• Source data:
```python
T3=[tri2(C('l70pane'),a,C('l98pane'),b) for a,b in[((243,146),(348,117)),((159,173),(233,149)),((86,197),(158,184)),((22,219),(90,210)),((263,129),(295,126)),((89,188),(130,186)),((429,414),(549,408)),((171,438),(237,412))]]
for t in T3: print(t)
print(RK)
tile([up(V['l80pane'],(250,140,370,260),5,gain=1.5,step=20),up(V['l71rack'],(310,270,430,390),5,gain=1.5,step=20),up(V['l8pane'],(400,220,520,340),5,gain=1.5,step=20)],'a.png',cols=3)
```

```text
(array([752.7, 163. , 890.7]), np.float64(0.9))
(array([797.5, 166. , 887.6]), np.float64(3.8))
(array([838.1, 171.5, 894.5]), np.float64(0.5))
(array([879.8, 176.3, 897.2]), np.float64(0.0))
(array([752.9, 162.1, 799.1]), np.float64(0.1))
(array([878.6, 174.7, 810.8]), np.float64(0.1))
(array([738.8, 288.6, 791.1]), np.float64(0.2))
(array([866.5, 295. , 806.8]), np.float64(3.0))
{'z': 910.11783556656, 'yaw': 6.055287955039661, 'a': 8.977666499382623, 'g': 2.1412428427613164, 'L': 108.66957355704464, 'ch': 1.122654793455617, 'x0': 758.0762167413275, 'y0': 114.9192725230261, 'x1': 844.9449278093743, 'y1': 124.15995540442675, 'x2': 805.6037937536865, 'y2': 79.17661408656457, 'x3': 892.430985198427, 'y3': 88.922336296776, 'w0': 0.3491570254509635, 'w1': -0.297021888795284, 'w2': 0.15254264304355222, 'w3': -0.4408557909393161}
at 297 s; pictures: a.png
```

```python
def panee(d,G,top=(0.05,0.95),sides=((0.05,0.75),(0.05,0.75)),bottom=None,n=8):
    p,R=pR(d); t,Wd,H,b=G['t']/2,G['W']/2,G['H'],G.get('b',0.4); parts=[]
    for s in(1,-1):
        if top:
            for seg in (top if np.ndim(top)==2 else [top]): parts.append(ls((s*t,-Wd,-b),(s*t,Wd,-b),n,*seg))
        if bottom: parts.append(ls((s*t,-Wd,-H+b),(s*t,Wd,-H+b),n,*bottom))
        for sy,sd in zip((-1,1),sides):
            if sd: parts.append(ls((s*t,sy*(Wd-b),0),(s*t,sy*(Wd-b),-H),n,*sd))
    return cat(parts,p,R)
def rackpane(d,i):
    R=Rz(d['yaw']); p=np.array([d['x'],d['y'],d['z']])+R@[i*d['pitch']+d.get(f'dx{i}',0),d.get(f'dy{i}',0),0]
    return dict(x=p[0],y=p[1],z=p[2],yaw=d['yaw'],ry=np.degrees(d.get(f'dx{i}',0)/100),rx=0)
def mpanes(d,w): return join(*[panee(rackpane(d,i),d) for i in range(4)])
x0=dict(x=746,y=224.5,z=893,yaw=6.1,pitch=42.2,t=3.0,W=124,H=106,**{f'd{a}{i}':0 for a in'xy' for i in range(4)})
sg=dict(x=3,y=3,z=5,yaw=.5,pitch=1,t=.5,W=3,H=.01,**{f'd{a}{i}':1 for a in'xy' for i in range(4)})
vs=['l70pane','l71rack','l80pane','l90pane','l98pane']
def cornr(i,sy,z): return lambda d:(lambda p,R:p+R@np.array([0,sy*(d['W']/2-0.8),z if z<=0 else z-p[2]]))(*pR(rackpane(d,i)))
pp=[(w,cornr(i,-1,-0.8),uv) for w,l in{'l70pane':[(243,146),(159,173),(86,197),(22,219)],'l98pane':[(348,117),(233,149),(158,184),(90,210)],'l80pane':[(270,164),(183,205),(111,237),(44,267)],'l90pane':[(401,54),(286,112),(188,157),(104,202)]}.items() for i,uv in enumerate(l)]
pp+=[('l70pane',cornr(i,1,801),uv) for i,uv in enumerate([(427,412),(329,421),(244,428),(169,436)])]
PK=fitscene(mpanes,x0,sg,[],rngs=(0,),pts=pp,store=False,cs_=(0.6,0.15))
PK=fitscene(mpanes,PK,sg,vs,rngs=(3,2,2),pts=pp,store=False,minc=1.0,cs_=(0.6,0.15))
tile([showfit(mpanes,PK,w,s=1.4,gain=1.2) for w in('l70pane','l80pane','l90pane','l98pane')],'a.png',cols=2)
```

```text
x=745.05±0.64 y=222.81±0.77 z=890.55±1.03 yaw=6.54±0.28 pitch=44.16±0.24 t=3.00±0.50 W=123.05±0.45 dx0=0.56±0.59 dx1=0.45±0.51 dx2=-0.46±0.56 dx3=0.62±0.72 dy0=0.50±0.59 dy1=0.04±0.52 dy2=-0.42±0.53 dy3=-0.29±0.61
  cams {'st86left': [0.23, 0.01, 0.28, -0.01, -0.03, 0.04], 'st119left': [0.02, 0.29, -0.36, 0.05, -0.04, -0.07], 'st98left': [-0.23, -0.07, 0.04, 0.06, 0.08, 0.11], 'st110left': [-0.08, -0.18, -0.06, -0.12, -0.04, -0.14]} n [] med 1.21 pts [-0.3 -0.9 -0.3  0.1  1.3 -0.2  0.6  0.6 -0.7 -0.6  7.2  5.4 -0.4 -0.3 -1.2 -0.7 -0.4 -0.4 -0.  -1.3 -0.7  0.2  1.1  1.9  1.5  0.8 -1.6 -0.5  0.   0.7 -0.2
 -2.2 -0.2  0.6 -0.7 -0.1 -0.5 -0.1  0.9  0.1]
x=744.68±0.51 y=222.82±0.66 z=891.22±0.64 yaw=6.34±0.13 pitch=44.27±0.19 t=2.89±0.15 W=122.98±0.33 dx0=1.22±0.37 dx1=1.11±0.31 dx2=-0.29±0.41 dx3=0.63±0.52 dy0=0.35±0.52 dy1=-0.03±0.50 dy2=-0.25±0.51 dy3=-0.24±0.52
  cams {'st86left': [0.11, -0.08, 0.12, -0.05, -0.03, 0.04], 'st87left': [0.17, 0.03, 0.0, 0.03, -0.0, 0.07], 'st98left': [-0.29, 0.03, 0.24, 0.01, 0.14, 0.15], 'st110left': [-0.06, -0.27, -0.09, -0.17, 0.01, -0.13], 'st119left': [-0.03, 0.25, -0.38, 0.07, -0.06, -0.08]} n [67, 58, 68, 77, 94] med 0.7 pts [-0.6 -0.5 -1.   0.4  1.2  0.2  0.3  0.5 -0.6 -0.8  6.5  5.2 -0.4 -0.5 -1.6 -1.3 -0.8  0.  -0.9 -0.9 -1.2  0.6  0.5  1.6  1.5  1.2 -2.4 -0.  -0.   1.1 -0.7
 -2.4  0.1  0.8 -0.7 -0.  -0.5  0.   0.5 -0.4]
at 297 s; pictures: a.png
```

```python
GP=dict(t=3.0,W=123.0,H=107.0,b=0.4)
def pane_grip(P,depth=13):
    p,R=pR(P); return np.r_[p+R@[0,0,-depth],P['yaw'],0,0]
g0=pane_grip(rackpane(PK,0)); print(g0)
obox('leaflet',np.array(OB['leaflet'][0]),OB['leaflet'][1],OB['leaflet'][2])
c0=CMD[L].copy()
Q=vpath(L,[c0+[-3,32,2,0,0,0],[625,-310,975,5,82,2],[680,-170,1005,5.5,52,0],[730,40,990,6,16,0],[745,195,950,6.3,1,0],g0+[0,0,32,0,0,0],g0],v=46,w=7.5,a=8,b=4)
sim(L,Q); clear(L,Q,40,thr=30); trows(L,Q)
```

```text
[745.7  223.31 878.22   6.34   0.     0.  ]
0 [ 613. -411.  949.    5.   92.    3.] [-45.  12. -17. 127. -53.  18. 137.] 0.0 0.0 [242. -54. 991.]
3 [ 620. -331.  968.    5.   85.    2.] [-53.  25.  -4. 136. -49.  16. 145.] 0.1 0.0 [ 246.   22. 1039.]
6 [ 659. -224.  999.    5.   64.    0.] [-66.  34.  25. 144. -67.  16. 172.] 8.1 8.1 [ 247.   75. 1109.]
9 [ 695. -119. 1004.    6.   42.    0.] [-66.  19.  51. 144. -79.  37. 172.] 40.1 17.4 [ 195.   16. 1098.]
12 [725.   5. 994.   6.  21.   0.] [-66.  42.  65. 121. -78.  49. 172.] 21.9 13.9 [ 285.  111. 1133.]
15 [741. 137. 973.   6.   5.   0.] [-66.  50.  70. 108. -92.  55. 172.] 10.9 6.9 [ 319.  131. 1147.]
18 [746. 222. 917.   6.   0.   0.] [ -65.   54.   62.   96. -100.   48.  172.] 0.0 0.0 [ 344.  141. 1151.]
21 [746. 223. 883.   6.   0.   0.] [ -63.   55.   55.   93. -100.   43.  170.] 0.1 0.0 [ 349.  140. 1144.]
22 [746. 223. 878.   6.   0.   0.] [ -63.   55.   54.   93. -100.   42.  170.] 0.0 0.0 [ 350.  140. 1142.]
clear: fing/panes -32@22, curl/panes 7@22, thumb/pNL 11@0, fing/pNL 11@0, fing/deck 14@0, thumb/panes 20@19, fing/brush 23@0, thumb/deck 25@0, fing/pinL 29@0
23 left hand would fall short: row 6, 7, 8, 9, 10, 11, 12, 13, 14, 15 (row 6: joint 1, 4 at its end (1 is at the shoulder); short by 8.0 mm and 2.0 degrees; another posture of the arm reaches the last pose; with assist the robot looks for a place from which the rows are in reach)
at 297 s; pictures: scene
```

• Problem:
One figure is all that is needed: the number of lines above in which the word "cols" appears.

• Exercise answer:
2